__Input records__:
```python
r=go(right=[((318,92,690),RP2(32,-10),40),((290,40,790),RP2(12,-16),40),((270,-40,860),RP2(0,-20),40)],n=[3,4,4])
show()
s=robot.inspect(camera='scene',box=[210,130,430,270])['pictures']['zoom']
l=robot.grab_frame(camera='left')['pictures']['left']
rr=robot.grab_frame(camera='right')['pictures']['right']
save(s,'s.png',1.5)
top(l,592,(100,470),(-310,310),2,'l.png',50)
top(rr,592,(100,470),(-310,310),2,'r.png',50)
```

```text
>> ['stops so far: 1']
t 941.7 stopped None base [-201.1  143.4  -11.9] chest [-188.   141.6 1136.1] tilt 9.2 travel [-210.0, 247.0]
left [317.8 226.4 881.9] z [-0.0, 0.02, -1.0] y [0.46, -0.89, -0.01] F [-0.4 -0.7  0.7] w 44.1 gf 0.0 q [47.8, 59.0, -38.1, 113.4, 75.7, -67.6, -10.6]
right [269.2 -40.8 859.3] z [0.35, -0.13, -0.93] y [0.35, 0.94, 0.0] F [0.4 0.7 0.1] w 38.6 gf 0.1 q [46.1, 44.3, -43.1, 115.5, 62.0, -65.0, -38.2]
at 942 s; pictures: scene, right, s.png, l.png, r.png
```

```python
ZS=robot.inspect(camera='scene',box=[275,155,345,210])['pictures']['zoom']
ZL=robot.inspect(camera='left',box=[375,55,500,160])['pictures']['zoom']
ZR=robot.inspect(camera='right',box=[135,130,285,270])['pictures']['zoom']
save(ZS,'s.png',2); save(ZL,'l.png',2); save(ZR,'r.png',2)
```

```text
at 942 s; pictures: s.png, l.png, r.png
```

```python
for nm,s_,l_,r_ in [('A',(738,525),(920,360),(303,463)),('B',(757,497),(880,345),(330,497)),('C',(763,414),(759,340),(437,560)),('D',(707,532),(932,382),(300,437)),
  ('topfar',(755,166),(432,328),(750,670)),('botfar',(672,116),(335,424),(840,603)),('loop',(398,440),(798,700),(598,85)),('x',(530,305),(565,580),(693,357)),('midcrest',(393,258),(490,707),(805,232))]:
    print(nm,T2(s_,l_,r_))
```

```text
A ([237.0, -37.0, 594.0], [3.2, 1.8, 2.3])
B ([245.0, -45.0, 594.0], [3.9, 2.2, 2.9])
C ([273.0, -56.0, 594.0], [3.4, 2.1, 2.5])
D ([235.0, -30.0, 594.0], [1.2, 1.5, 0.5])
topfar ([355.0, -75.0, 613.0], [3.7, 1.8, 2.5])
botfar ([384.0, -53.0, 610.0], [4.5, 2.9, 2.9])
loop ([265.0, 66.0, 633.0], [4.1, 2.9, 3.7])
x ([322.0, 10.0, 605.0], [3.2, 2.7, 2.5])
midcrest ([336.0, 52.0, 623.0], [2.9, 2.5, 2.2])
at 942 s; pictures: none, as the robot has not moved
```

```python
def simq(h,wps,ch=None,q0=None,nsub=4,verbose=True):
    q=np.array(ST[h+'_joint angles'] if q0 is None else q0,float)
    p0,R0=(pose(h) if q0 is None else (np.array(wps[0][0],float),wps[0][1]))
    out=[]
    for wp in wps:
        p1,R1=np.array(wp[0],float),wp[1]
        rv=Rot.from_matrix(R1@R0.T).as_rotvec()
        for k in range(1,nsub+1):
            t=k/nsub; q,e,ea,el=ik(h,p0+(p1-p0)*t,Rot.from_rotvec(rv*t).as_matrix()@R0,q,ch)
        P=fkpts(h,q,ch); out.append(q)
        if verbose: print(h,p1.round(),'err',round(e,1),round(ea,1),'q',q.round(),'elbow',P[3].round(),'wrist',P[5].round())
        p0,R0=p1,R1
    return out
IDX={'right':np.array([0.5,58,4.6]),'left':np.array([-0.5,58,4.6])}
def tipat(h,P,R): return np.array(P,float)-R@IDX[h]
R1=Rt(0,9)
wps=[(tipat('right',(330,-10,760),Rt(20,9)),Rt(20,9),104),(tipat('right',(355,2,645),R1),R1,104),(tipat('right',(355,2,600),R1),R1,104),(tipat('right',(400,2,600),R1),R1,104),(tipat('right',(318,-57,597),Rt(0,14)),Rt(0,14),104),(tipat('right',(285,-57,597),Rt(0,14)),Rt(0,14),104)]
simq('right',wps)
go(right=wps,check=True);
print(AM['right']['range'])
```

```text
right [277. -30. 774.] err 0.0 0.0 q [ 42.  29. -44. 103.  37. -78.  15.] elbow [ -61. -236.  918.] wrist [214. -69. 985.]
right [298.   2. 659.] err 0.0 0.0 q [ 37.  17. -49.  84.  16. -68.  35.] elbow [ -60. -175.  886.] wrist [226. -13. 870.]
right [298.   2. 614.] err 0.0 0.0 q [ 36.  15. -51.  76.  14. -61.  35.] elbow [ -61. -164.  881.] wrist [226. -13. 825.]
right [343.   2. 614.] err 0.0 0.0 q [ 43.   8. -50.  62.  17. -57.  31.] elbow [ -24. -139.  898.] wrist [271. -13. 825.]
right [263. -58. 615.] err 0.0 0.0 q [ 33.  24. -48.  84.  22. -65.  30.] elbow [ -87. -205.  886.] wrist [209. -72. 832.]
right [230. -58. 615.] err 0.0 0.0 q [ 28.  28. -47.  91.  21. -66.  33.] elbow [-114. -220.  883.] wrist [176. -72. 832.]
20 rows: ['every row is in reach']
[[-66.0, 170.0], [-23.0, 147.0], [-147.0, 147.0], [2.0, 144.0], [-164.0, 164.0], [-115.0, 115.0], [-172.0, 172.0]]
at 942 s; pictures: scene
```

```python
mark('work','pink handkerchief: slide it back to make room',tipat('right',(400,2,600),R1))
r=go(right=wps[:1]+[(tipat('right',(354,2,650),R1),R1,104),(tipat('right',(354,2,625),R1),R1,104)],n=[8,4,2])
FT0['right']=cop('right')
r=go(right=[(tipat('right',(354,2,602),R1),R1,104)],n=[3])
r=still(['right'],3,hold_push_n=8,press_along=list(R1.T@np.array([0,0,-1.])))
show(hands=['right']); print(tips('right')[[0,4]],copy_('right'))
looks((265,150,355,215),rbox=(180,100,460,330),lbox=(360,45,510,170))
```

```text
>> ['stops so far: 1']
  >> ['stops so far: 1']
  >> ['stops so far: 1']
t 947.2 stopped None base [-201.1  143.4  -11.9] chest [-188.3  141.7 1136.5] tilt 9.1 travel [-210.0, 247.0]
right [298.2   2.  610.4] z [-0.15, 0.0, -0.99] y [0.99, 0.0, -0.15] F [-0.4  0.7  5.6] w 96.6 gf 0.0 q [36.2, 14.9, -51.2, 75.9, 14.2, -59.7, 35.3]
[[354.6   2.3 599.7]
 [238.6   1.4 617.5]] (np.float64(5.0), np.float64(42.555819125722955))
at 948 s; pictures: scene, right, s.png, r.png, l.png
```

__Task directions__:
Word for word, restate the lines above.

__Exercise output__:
```python
r=go(right=[((318,92,690),RP2(32,-10),40),((290,40,790),RP2(12,-16),40),((270,-40,860),RP2(0,-20),40)],n=[3,4,4])
show()
s=robot.inspect(camera='scene',box=[210,130,430,270])['pictures']['zoom']
l=robot.grab_frame(camera='left')['pictures']['left']
rr=robot.grab_frame(camera='right')['pictures']['right']
save(s,'s.png',1.5)
top(l,592,(100,470),(-310,310),2,'l.png',50)
top(rr,592,(100,470),(-310,310),2,'r.png',50)
```

```text
>> ['stops so far: 1']
t 941.7 stopped None base [-201.1  143.4  -11.9] chest [-188.   141.6 1136.1] tilt 9.2 travel [-210.0, 247.0]
left [317.8 226.4 881.9] z [-0.0, 0.02, -1.0] y [0.46, -0.89, -0.01] F [-0.4 -0.7  0.7] w 44.1 gf 0.0 q [47.8, 59.0, -38.1, 113.4, 75.7, -67.6, -10.6]
right [269.2 -40.8 859.3] z [0.35, -0.13, -0.93] y [0.35, 0.94, 0.0] F [0.4 0.7 0.1] w 38.6 gf 0.1 q [46.1, 44.3, -43.1, 115.5, 62.0, -65.0, -38.2]
at 942 s; pictures: scene, right, s.png, l.png, r.png
```

```python
ZS=robot.inspect(camera='scene',box=[275,155,345,210])['pictures']['zoom']
ZL=robot.inspect(camera='left',box=[375,55,500,160])['pictures']['zoom']
ZR=robot.inspect(camera='right',box=[135,130,285,270])['pictures']['zoom']
save(ZS,'s.png',2); save(ZL,'l.png',2); save(ZR,'r.png',2)
```

```text
at 942 s; pictures: s.png, l.png, r.png
```

```python
for nm,s_,l_,r_ in [('A',(738,525),(920,360),(303,463)),('B',(757,497),(880,345),(330,497)),('C',(763,414),(759,340),(437,560)),('D',(707,532),(932,382),(300,437)),
  ('topfar',(755,166),(432,328),(750,670)),('botfar',(672,116),(335,424),(840,603)),('loop',(398,440),(798,700),(598,85)),('x',(530,305),(565,580),(693,357)),('midcrest',(393,258),(490,707),(805,232))]:
    print(nm,T2(s_,l_,r_))
```

```text
A ([237.0, -37.0, 594.0], [3.2, 1.8, 2.3])
B ([245.0, -45.0, 594.0], [3.9, 2.2, 2.9])
C ([273.0, -56.0, 594.0], [3.4, 2.1, 2.5])
D ([235.0, -30.0, 594.0], [1.2, 1.5, 0.5])
topfar ([355.0, -75.0, 613.0], [3.7, 1.8, 2.5])
botfar ([384.0, -53.0, 610.0], [4.5, 2.9, 2.9])
loop ([265.0, 66.0, 633.0], [4.1, 2.9, 3.7])
x ([322.0, 10.0, 605.0], [3.2, 2.7, 2.5])
midcrest ([336.0, 52.0, 623.0], [2.9, 2.5, 2.2])
at 942 s; pictures: none, as the robot has not moved
```

```python
def simq(h,wps,ch=None,q0=None,nsub=4,verbose=True):
    q=np.array(ST[h+'_joint angles'] if q0 is None else q0,float)
    p0,R0=(pose(h) if q0 is None else (np.array(wps[0][0],float),wps[0][1]))
    out=[]
    for wp in wps:
        p1,R1=np.array(wp[0],float),wp[1]
        rv=Rot.from_matrix(R1@R0.T).as_rotvec()
        for k in range(1,nsub+1):
            t=k/nsub; q,e,ea,el=ik(h,p0+(p1-p0)*t,Rot.from_rotvec(rv*t).as_matrix()@R0,q,ch)
        P=fkpts(h,q,ch); out.append(q)
        if verbose: print(h,p1.round(),'err',round(e,1),round(ea,1),'q',q.round(),'elbow',P[3].round(),'wrist',P[5].round())
        p0,R0=p1,R1
    return out
IDX={'right':np.array([0.5,58,4.6]),'left':np.array([-0.5,58,4.6])}
def tipat(h,P,R): return np.array(P,float)-R@IDX[h]
R1=Rt(0,9)
wps=[(tipat('right',(330,-10,760),Rt(20,9)),Rt(20,9),104),(tipat('right',(355,2,645),R1),R1,104),(tipat('right',(355,2,600),R1),R1,104),(tipat('right',(400,2,600),R1),R1,104),(tipat('right',(318,-57,597),Rt(0,14)),Rt(0,14),104),(tipat('right',(285,-57,597),Rt(0,14)),Rt(0,14),104)]
simq('right',wps)
go(right=wps,check=True);
print(AM['right']['range'])
```

```text
right [277. -30. 774.] err 0.0 0.0 q [ 42.  29. -44. 103.  37. -78.  15.] elbow [ -61. -236.  918.] wrist [214. -69. 985.]
right [298.   2. 659.] err 0.0 0.0 q [ 37.  17. -49.  84.  16. -68.  35.] elbow [ -60. -175.  886.] wrist [226. -13. 870.]
right [298.   2. 614.] err 0.0 0.0 q [ 36.  15. -51.  76.  14. -61.  35.] elbow [ -61. -164.  881.] wrist [226. -13. 825.]
right [343.   2. 614.] err 0.0 0.0 q [ 43.   8. -50.  62.  17. -57.  31.] elbow [ -24. -139.  898.] wrist [271. -13. 825.]
right [263. -58. 615.] err 0.0 0.0 q [ 33.  24. -48.  84.  22. -65.  30.] elbow [ -87. -205.  886.] wrist [209. -72. 832.]
right [230. -58. 615.] err 0.0 0.0 q [ 28.  28. -47.  91.  21. -66.  33.] elbow [-114. -220.  883.] wrist [176. -72. 832.]
20 rows: ['every row is in reach']
[[-66.0, 170.0], [-23.0, 147.0], [-147.0, 147.0], [2.0, 144.0], [-164.0, 164.0], [-115.0, 115.0], [-172.0, 172.0]]
at 942 s; pictures: scene
```

```python
mark('work','pink handkerchief: slide it back to make room',tipat('right',(400,2,600),R1))
r=go(right=wps[:1]+[(tipat('right',(354,2,650),R1),R1,104),(tipat('right',(354,2,625),R1),R1,104)],n=[8,4,2])
FT0['right']=cop('right')
r=go(right=[(tipat('right',(354,2,602),R1),R1,104)],n=[3])
r=still(['right'],3,hold_push_n=8,press_along=list(R1.T@np.array([0,0,-1.])))
show(hands=['right']); print(tips('right')[[0,4]],copy_('right'))
looks((265,150,355,215),rbox=(180,100,460,330),lbox=(360,45,510,170))
```

```text
>> ['stops so far: 1']
  >> ['stops so far: 1']
  >> ['stops so far: 1']
t 947.2 stopped None base [-201.1  143.4  -11.9] chest [-188.3  141.7 1136.5] tilt 9.1 travel [-210.0, 247.0]
right [298.2   2.  610.4] z [-0.15, 0.0, -0.99] y [0.99, 0.0, -0.15] F [-0.4  0.7  5.6] w 96.6 gf 0.0 q [36.2, 14.9, -51.2, 75.9, 14.2, -59.7, 35.3]
[[354.6   2.3 599.7]
 [238.6   1.4 617.5]] (np.float64(5.0), np.float64(42.555819125722955))
at 948 s; pictures: scene, right, s.png, r.png, l.png
```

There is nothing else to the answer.